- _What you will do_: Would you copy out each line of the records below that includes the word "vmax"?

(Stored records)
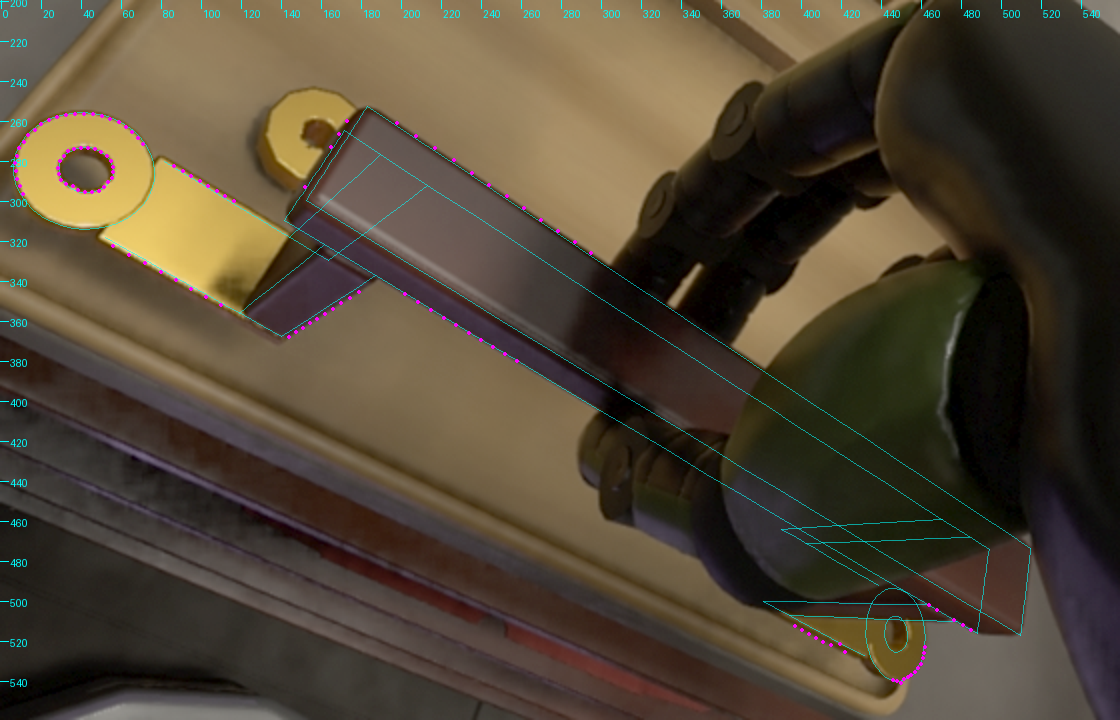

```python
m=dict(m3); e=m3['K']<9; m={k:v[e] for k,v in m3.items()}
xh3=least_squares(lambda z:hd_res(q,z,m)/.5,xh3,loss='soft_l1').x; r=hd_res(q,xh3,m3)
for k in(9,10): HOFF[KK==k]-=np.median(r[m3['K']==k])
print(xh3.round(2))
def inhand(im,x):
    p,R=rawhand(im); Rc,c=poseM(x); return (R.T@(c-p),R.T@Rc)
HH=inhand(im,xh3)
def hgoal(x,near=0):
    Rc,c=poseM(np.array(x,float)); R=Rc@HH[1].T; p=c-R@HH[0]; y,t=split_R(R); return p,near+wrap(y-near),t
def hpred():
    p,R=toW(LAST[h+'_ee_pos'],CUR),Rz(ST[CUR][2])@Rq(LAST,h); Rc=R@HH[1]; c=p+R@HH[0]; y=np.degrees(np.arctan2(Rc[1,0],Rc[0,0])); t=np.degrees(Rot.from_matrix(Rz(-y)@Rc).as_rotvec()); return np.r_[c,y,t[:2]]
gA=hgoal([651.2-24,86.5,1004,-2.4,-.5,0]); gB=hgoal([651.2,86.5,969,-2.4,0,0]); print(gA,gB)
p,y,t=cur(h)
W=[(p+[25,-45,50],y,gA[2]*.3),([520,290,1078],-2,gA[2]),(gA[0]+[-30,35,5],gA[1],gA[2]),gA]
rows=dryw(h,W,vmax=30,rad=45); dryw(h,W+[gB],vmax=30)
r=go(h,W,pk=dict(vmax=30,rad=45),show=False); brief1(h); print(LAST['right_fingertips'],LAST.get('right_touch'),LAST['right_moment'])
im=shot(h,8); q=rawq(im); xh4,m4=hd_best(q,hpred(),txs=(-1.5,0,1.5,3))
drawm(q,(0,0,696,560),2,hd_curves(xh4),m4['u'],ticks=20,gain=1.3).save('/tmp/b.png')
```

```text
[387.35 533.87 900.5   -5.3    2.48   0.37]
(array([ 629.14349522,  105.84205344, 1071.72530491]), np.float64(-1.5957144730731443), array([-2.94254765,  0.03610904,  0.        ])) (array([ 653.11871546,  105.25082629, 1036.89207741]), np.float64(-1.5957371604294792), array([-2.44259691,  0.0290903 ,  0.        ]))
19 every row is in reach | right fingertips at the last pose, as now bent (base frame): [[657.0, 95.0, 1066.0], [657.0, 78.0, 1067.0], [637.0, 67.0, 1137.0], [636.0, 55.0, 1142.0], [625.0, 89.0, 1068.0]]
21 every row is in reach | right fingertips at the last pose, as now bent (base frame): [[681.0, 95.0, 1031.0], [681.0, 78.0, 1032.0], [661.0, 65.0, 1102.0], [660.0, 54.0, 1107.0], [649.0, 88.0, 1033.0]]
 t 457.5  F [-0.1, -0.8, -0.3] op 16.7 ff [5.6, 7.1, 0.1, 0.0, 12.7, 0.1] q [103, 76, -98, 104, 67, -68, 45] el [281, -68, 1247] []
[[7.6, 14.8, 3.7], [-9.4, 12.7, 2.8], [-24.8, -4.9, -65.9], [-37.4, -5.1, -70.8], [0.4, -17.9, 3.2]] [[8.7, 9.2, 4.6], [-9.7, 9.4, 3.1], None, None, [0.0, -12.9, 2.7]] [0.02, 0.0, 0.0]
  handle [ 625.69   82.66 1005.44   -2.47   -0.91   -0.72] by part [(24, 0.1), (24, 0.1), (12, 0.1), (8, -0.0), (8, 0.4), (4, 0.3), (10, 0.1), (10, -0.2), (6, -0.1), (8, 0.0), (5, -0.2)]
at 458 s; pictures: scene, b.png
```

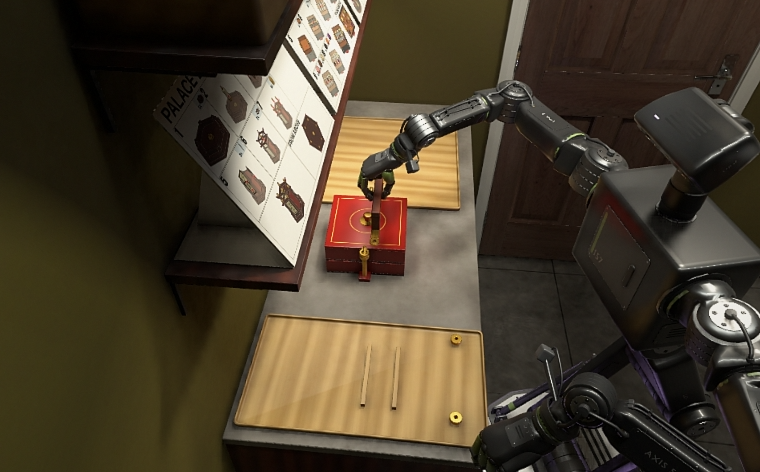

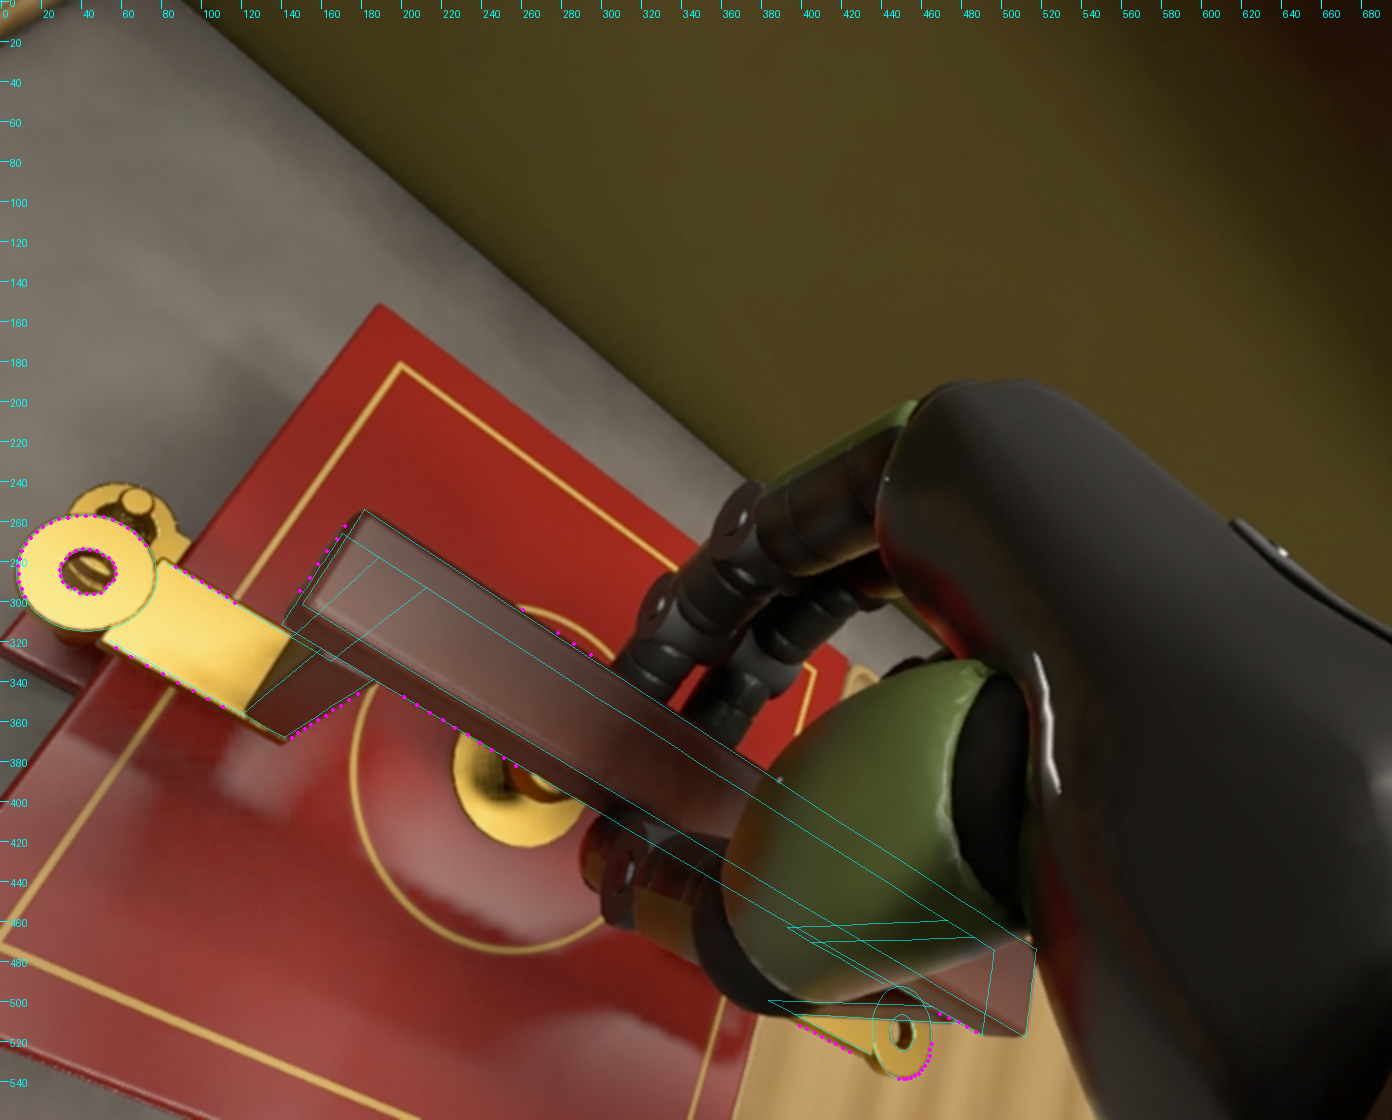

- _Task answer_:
rows=dryw(h,W,vmax=30,rad=45); dryw(h,W+[gB],vmax=30)
r=go(h,W,pk=dict(vmax=30,rad=45),show=False); brief1(h); print(LAST['right_fingertips'],LAST.get('right_touch'),LAST['right_moment'])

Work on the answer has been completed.